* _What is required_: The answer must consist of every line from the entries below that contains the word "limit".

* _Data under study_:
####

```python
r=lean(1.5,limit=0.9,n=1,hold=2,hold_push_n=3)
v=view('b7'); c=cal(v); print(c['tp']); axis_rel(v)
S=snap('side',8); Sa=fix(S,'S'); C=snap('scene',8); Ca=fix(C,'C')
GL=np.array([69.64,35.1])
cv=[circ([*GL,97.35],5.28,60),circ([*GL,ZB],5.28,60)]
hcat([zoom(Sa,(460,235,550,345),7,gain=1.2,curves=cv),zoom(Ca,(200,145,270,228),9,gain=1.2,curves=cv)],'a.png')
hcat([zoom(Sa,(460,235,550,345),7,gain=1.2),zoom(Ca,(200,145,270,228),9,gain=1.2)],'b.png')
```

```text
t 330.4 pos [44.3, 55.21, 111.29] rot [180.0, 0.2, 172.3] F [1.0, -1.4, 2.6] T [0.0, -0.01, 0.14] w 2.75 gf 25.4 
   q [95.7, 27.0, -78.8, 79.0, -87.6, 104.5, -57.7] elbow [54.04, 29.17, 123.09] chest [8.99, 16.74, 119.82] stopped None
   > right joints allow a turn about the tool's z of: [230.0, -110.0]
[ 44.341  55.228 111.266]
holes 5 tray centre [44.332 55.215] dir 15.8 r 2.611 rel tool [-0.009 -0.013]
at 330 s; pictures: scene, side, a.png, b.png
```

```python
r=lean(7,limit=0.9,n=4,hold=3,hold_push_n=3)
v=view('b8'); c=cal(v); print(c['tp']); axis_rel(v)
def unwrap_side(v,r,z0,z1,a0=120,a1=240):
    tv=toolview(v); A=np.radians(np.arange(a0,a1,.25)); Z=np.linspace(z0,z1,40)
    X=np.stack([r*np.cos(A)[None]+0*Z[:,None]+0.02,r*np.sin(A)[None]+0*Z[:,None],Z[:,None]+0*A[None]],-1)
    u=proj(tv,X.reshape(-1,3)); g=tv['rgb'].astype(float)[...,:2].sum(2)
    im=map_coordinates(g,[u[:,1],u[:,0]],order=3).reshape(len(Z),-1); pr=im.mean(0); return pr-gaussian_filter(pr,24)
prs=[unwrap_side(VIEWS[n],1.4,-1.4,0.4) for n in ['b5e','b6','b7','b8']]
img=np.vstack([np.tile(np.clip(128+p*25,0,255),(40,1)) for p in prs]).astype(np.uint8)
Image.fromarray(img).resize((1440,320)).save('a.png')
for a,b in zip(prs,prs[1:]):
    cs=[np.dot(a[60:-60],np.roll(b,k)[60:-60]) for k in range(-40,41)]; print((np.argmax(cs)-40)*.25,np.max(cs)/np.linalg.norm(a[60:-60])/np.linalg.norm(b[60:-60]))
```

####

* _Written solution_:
r=lean(1.5,limit=0.9,n=1,hold=2,hold_push_n=3)
r=lean(7,limit=0.9,n=4,hold=3,hold_push_n=3)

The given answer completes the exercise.